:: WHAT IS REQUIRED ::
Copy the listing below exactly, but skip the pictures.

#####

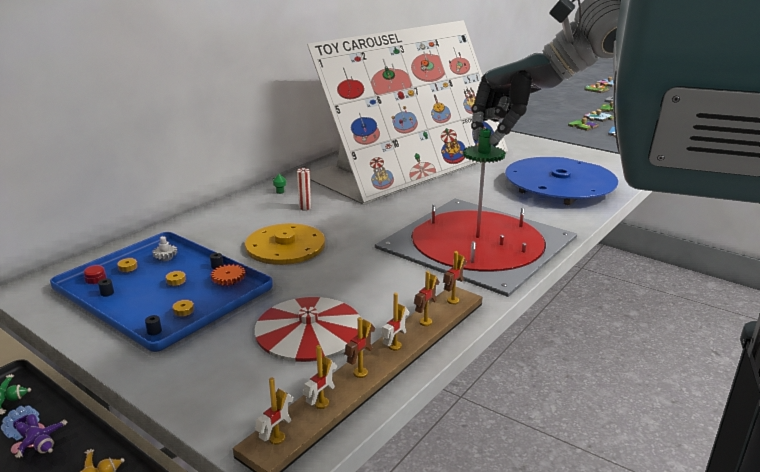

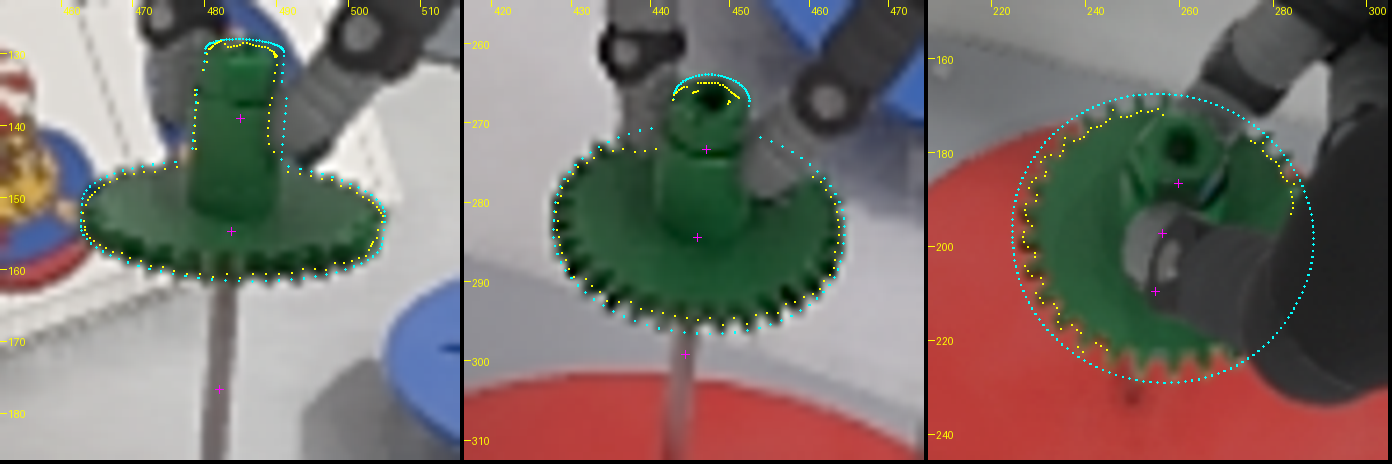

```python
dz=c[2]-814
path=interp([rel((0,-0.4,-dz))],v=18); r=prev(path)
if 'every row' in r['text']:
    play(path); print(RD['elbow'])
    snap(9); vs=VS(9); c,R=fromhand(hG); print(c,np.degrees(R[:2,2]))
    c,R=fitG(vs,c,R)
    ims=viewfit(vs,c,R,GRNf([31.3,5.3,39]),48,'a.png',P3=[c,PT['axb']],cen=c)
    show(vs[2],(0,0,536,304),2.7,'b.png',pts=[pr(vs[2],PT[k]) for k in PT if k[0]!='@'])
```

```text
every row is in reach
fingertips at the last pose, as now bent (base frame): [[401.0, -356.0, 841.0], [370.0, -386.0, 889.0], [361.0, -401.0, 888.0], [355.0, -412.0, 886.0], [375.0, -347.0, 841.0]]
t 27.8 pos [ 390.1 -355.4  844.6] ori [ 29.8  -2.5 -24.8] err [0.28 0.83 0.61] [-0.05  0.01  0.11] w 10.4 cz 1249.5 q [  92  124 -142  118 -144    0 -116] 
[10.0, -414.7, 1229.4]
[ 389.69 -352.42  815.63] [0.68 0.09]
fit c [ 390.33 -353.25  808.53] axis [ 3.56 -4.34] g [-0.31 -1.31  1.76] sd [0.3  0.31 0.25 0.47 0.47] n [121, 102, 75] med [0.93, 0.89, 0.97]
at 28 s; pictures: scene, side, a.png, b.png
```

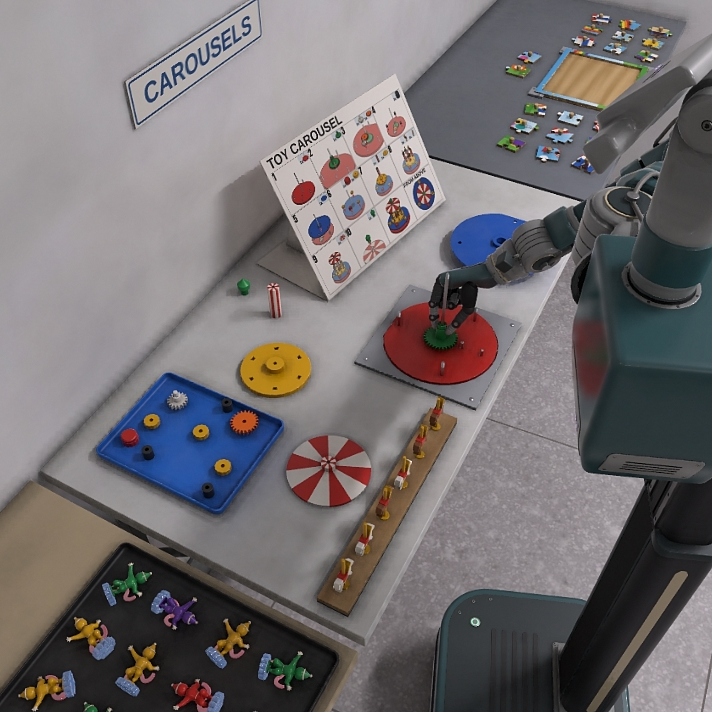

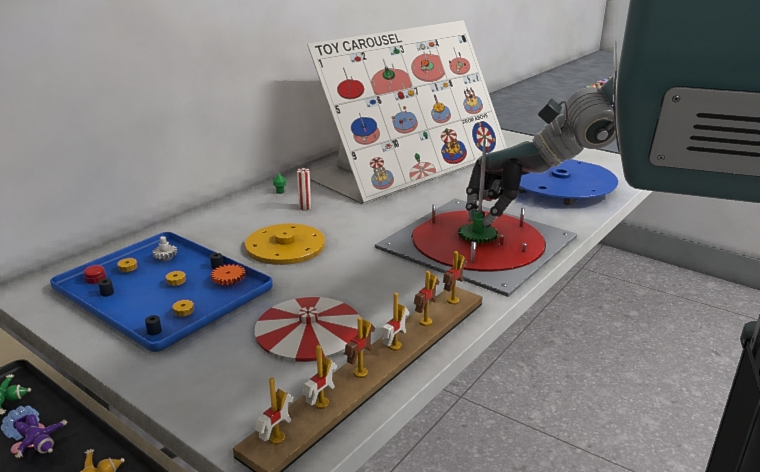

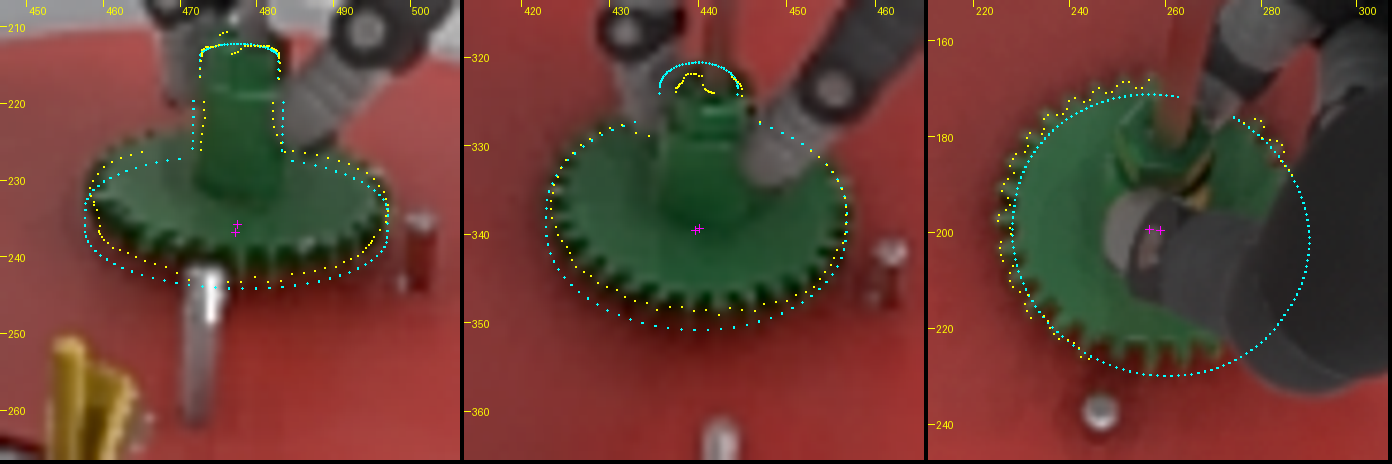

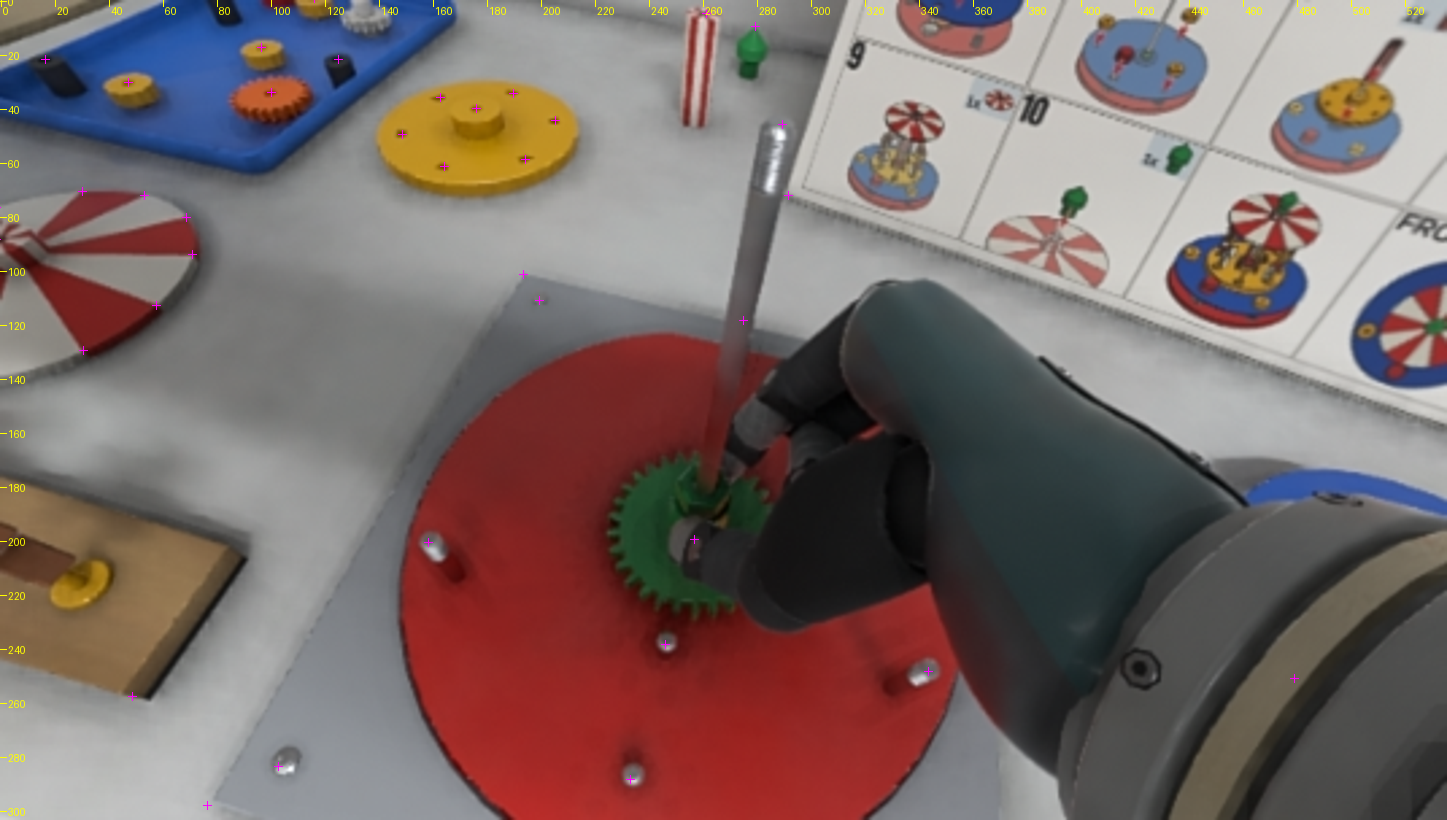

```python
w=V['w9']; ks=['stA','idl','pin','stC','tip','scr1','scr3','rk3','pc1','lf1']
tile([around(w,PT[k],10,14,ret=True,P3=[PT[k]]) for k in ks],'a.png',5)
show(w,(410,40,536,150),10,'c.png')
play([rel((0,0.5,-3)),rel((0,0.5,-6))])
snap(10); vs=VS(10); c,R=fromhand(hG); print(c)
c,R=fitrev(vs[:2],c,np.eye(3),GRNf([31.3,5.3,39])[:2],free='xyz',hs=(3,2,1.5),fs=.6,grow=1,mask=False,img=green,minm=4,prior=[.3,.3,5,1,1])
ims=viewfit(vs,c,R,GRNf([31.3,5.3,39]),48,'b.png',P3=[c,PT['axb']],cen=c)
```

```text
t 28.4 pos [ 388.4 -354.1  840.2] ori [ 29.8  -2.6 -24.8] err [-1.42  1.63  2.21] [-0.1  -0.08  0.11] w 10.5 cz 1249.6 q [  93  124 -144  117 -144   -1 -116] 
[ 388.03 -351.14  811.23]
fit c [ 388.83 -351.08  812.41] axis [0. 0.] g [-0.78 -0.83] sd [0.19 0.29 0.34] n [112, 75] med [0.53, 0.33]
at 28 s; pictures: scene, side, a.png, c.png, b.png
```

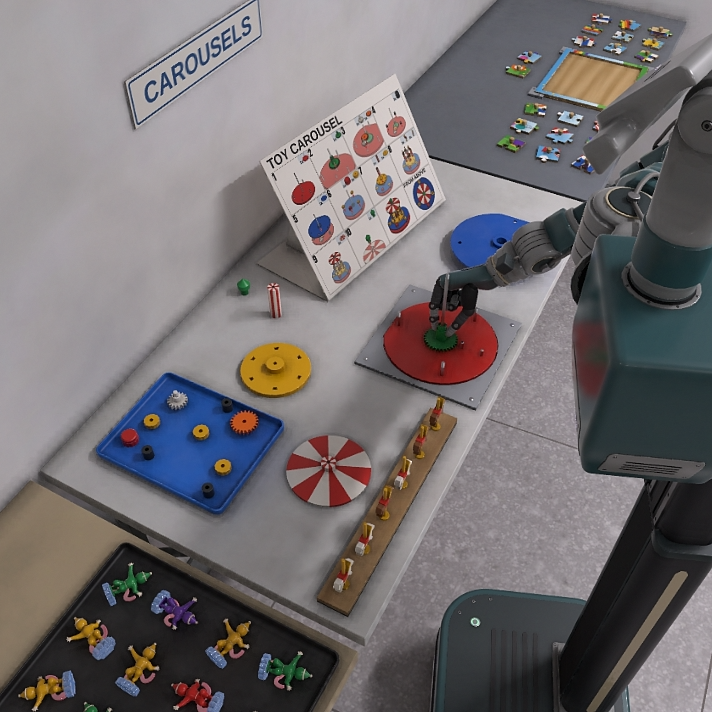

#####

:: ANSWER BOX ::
```python
dz=c[2]-814
path=interp([rel((0,-0.4,-dz))],v=18); r=prev(path)
if 'every row' in r['text']:
    play(path); print(RD['elbow'])
    snap(9); vs=VS(9); c,R=fromhand(hG); print(c,np.degrees(R[:2,2]))
    c,R=fitG(vs,c,R)
    ims=viewfit(vs,c,R,GRNf([31.3,5.3,39]),48,'a.png',P3=[c,PT['axb']],cen=c)
    show(vs[2],(0,0,536,304),2.7,'b.png',pts=[pr(vs[2],PT[k]) for k in PT if k[0]!='@'])
```

```text
every row is in reach
fingertips at the last pose, as now bent (base frame): [[401.0, -356.0, 841.0], [370.0, -386.0, 889.0], [361.0, -401.0, 888.0], [355.0, -412.0, 886.0], [375.0, -347.0, 841.0]]
t 27.8 pos [ 390.1 -355.4  844.6] ori [ 29.8  -2.5 -24.8] err [0.28 0.83 0.61] [-0.05  0.01  0.11] w 10.4 cz 1249.5 q [  92  124 -142  118 -144    0 -116] 
[10.0, -414.7, 1229.4]
[ 389.69 -352.42  815.63] [0.68 0.09]
fit c [ 390.33 -353.25  808.53] axis [ 3.56 -4.34] g [-0.31 -1.31  1.76] sd [0.3  0.31 0.25 0.47 0.47] n [121, 102, 75] med [0.93, 0.89, 0.97]
at 28 s; pictures: scene, side, a.png, b.png
```





```python
w=V['w9']; ks=['stA','idl','pin','stC','tip','scr1','scr3','rk3','pc1','lf1']
tile([around(w,PT[k],10,14,ret=True,P3=[PT[k]]) for k in ks],'a.png',5)
show(w,(410,40,536,150),10,'c.png')
play([rel((0,0.5,-3)),rel((0,0.5,-6))])
snap(10); vs=VS(10); c,R=fromhand(hG); print(c)
c,R=fitrev(vs[:2],c,np.eye(3),GRNf([31.3,5.3,39])[:2],free='xyz',hs=(3,2,1.5),fs=.6,grow=1,mask=False,img=green,minm=4,prior=[.3,.3,5,1,1])
ims=viewfit(vs,c,R,GRNf([31.3,5.3,39]),48,'b.png',P3=[c,PT['axb']],cen=c)
```

```text
t 28.4 pos [ 388.4 -354.1  840.2] ori [ 29.8  -2.6 -24.8] err [-1.42  1.63  2.21] [-0.1  -0.08  0.11] w 10.5 cz 1249.6 q [  93  124 -144  117 -144   -1 -116] 
[ 388.03 -351.14  811.23]
fit c [ 388.83 -351.08  812.41] axis [0. 0.] g [-0.78 -0.83] sd [0.19 0.29 0.34] n [112, 75] med [0.53, 0.33]
at 28 s; pictures: scene, side, a.png, c.png, b.png
```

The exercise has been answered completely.